La semana no había
comenzado bien, pero nunca hubiera imaginado que su final nos dejaría
traumatizados a todos durante una temporada. Mis enganches y discusiones con
Andrea, una de mis mejores amigas desde la infancia, no hacían más que aumentar
día tras día. O yo me estaba convirtiendo en una histérica o el resto de la
peña vivía en el reino de los ciegos. Desde que Andrea salía con Tomás se había
convertido en otra persona. Nos evitaba casi constantemente, apenas participaba
en clase, sus notas eran catastróficas, decidió dejar de sopetón el grupo de
teatro, ya no reía a carcajadas, vestía como una monja y sus ojos habían dejado
de brillar. Aunque su frase preferida ‘déjame en paz’ se había instalado en mi
cerebro, yo hacía lo posible e imposible por coincidir con ella cuando no
estaba junto a Tomás, que formaba ya parte de su sombra.
Todos pensaban que
Andrea se lo tenía muy creído, y más desde que salía con uno de los tíos más
atractivos y deseados del instituto, hijo de uno de los empresarios más
potentes de la ciudad. ¡Qué mala es la envidia! Las críticas y comentarios
despectivos hacia Andrea crecían como las setas. Por más que yo insistía en que
nuestra amiga no era precisamente feliz, la había pillado más de una vez
llorando en el baño, ojerosa y cada vez más delgada, nadie me hacía caso. A mí
de Tomás no me gustaba nada, y no me privaba de compartirlo con Andrea y con
todo el que se dignaba a prestarme un poquito de atención. Pero cómo podía
estar tan ciega mi amiga, tan abducida, tan sumisa, dejándose controlar por un
tío que no le llegaba a la altura de los zapatos.
Hablé varias veces
con mi hermana del asunto, tanto le insistí que el miércoles a primera hora de la
tarde me acompañó a hablar con mi tutora. Citaron a la madre de Andrea al día
siguiente, pero no pudo ir. Nuestra vecina de urbanización tampoco estaba en su
mejor momento. El padre de Andrea se había marchado de improviso, dejando a la
familia en una delicada situación emocional y económica.
Cuando llegué a
casa me fui directa a la ducha. Al salir del baño, mi
hermana me advirtió que mi móvil había sonado varias veces. Andrea me había
dejado un wasap. ‘He decidido cortar con Tomás. Se lo digo esta noche. Tía,
tengo mucho miedo. Nos vemos mañana’. La llamé seis veces antes de quedarme sin
batería. No me contestó. Apenas pude dormir. A la mañana siguiente, cuando
entró mi madre a despertarme, supe que algo horrible había sucedido.

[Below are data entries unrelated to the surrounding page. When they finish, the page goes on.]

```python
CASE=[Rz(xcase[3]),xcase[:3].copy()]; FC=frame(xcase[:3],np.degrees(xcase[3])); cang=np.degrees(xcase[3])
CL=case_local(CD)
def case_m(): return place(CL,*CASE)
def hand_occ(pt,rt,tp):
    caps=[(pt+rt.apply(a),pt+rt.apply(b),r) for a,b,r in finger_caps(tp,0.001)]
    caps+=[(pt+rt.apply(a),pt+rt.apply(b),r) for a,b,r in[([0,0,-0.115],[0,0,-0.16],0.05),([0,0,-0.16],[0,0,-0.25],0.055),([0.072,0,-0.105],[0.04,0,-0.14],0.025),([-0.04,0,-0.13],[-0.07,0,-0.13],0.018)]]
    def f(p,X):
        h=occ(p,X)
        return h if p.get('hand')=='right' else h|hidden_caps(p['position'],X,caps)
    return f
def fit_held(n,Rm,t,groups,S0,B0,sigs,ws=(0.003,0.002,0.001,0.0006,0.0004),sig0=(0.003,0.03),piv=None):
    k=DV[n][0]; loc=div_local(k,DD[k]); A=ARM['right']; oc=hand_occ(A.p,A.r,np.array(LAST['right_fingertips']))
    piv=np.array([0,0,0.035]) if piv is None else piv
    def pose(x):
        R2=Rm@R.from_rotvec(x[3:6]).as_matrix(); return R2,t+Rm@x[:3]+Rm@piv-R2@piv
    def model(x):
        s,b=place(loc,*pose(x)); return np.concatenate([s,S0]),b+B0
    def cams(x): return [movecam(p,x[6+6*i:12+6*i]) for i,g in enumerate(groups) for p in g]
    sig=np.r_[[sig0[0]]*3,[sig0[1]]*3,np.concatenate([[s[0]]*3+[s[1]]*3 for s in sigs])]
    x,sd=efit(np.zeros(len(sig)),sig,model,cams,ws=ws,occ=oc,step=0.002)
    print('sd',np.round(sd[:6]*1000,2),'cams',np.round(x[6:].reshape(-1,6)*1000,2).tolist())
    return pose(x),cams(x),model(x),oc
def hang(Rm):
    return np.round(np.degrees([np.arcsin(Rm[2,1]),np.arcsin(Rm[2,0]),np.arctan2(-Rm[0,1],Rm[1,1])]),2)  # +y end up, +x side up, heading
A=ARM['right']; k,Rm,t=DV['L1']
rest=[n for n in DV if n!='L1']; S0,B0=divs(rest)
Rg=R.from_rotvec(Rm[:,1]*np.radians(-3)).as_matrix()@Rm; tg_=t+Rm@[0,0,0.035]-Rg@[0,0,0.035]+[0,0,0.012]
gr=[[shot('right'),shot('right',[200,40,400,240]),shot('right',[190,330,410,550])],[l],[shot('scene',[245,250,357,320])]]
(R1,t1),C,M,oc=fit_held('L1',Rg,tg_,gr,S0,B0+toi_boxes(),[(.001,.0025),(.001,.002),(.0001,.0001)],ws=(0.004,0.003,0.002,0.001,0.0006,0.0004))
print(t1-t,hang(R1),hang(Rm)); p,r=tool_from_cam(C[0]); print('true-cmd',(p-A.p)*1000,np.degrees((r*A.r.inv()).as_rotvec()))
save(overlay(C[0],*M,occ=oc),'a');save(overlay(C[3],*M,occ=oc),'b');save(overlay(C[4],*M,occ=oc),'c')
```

Andrea estaba hospitalizada,
con graves lesiones, aunque su vida no
corría peligro. Tomás, declarando ante el
juez. Aquel viernes por la mañana, tanto en casa como en el instituto, a todos nos
resultó imposible cumplir con las obligaciones del día como si nada hubiera acontecido.
Silencios, miradas,
susurros y abrazos surgían por doquier. Yo me sentía dolida y enojada porque nadie quiso ver lo que
se avecinaba, y a la vez tan orgullosa de Andrea, de su valiente decisión. Decisión
que la liberó de un maltrato que ninguna mujer merece. Ella empezaba a
recuperar su vida, y yo a mi mejor amiga.